Family members of the trade center dead and students representing the more than 90 countries that lost citizens in the attack — Azerbaijan to Zambia to Vietnam — read the names of the 2,751 victims killed in New York.

Others descended seven stories below street level to pay respects where the towers once stood. A giant crane, an American flag hanging from a hook, overlooked the anniversary ceremony from ground zero, where office towers, a memorial and transit hub are under construction.

The New York memorial is years away from completion. Some of the mourners worried the progress on it would prevent them from being allowed to pay respects next Sept. 11 on the ground where their loved ones died.

"When you walk through the site, you really feel like you're right where they were, and it's very raw," said Dennis Baxter, whose brother, Jasper, died while attending a conference at the trade center. "I think the spot should remain raw."

Many family members reading names paused to thank the troops fighting the two U.S. war launched since Sept. 11, 2001, drawing applause on several occasions.

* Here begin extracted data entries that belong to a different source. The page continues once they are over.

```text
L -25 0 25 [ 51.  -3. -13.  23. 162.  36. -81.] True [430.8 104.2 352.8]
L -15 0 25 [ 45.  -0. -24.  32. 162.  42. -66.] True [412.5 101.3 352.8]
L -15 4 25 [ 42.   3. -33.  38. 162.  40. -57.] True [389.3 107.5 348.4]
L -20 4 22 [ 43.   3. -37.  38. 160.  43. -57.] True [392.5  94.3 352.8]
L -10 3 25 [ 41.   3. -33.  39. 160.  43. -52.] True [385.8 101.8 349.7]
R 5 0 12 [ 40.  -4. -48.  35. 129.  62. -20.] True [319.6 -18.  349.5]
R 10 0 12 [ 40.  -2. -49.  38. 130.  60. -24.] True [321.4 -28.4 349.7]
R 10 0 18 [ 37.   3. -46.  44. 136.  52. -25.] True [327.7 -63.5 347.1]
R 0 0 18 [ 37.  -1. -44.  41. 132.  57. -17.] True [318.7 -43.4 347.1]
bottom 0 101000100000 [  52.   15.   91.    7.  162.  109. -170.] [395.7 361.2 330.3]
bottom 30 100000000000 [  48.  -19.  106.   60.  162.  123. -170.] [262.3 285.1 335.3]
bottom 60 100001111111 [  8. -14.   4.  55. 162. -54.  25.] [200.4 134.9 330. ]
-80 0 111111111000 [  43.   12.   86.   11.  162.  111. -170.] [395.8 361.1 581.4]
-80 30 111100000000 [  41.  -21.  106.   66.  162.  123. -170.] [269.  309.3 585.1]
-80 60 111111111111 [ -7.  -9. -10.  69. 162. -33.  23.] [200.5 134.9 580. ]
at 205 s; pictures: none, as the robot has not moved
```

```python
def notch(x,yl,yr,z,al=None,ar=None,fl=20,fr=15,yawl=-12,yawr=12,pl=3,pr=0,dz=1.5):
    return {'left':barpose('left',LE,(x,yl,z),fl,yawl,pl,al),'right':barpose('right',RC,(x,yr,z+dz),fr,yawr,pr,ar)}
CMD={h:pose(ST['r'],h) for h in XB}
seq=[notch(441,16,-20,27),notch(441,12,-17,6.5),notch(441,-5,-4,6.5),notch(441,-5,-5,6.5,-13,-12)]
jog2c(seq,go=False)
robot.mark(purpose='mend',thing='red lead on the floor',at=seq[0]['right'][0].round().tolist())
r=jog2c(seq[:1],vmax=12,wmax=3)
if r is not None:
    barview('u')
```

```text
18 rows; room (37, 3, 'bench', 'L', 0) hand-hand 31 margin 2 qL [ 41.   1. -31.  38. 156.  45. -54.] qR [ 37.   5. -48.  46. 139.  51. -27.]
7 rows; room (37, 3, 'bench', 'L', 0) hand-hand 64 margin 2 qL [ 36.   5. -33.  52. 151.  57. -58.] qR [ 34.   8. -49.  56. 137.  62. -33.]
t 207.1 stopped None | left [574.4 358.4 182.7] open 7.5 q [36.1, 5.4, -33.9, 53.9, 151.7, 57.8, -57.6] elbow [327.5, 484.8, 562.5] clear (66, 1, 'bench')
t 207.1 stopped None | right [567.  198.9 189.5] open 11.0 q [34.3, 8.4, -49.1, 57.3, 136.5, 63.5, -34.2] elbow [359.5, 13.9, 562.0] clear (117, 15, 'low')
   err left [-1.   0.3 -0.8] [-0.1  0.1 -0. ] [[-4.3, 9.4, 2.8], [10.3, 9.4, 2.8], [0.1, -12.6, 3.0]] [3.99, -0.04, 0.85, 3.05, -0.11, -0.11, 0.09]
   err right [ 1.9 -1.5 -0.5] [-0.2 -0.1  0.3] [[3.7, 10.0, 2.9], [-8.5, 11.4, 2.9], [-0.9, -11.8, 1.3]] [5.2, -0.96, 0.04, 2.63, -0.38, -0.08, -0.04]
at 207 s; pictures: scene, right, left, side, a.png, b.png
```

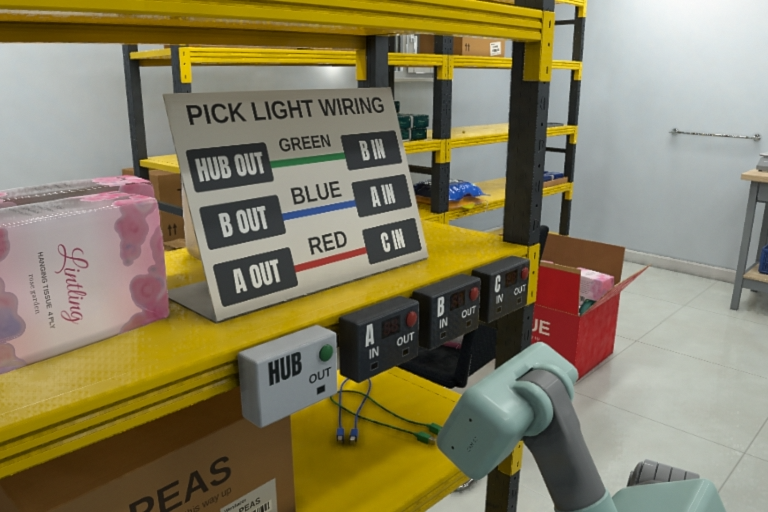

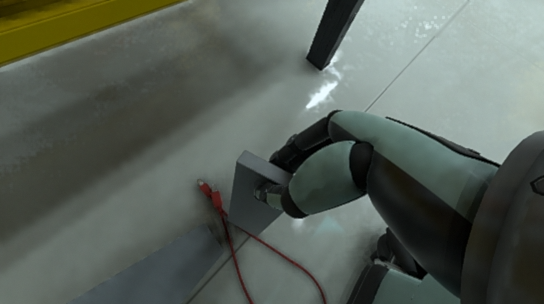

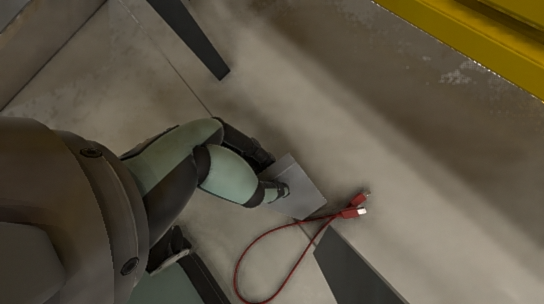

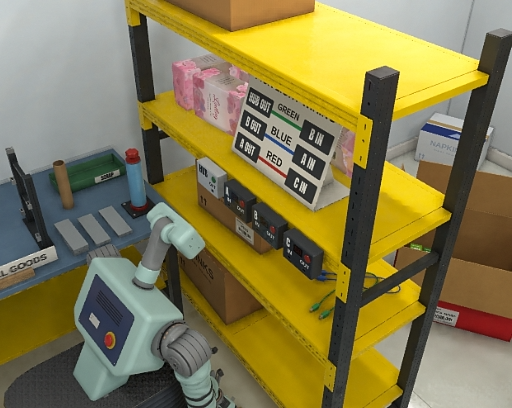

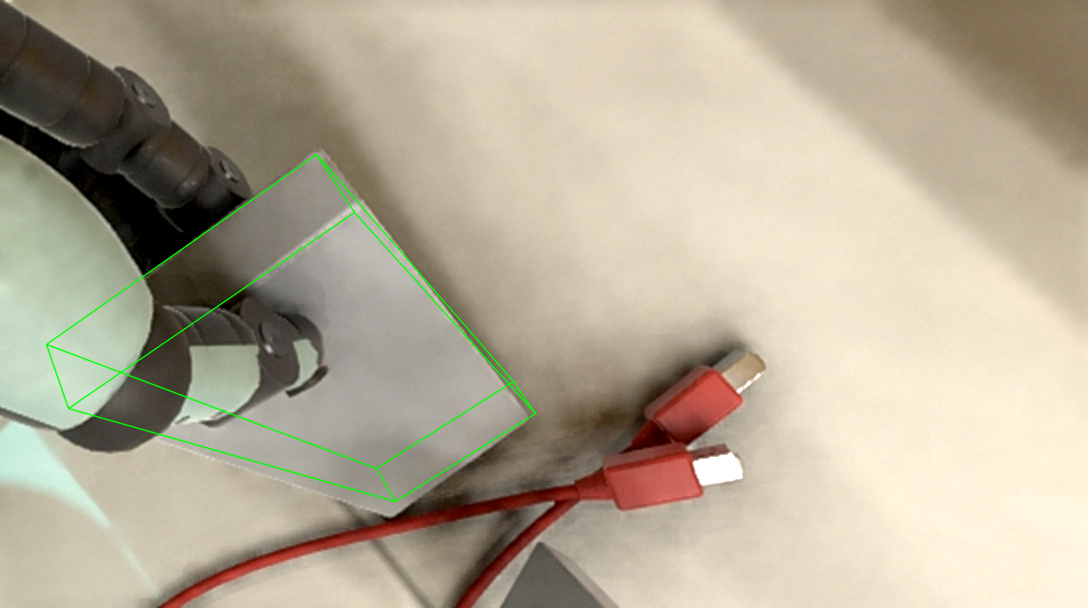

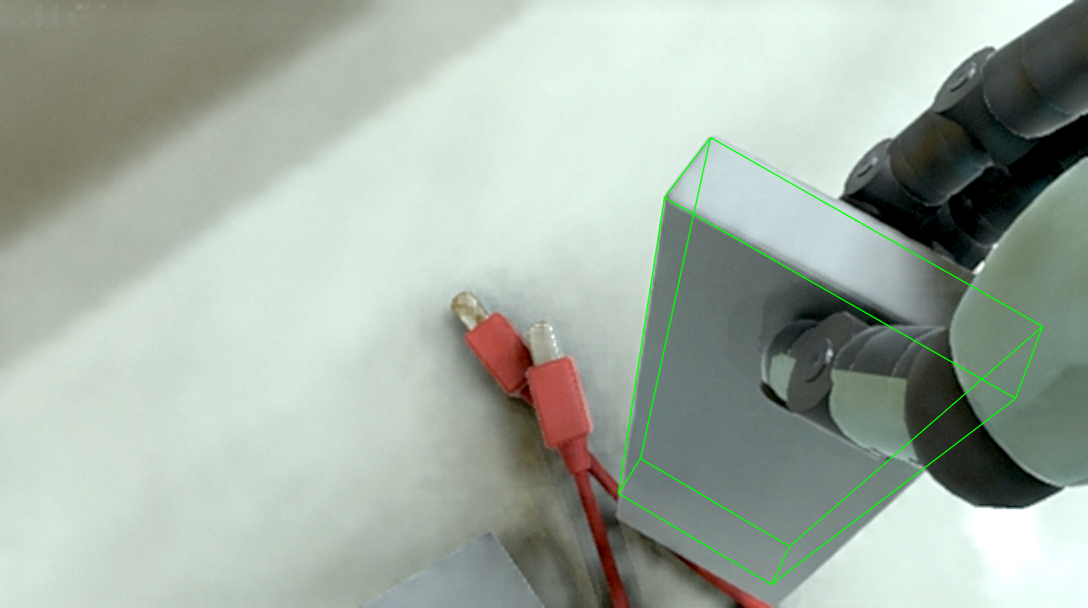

"They took from us innocent lives in the names of their God," said Rosaria Reneo, whose sister Daniela R. Notaro was killed on Sept. 11, "and it seems some people have forgotten what happened here seven years ago."

Edward Bracken said to loud applause that his sister, Lucy A. Fishman, was "murdered by coward men using their religion to say they are right and we are wrong."

In Shanksville, Pa., McCain attended a simple ceremony held in a large field near the point where United Airlines Flight 93 slammed into the ground — driven down, investigators believe, when passengers who rushed the cockpit to prevent another attack on a building.

Grieving family members and a few dignitaries sat in front of a chain-link fence adorned with flags and mementos that serves as a temporary memorial while a permanent one is constructed. Bells rang as the name of each victim was read. McCain said those on Flight 93 might have saved his own life. He said the only way to thank those who died on the flight is to "be as good an American as they were."

"We might fall well short of their standard, but there's honor in the effort," the Republican Arizona senator said.

Obama, in a statement, recalled that after the attacks, "Americans across our great country came together to stand with the families of the victims, to donate blood, to give to charity, and to say a prayer for our country. Let us renew that."

In New York, relatives of victims began arriving at dawn for the memorials, wearing their loved ones' pictures on T-shirts and holding signs saying, "We miss you," "We love you" or "You will never be forgotten."

As in years past, two bright blue beams of light were to rise from lower Manhattan. But many family members said they wished there were more of a memorial.

"It's still very hard for us to come here. It doesn't get any easier," said Norma Linguito, a relative of Sept. 11 victim Michael Diehl. "I just wish they'd get the memorial up so we can have something, a marker, to remember everyone."


Associated Press writers Matthew Barakat, Ramit Plushnick-Masti, Jennifer Peltz and Colleen Long contributed to this report.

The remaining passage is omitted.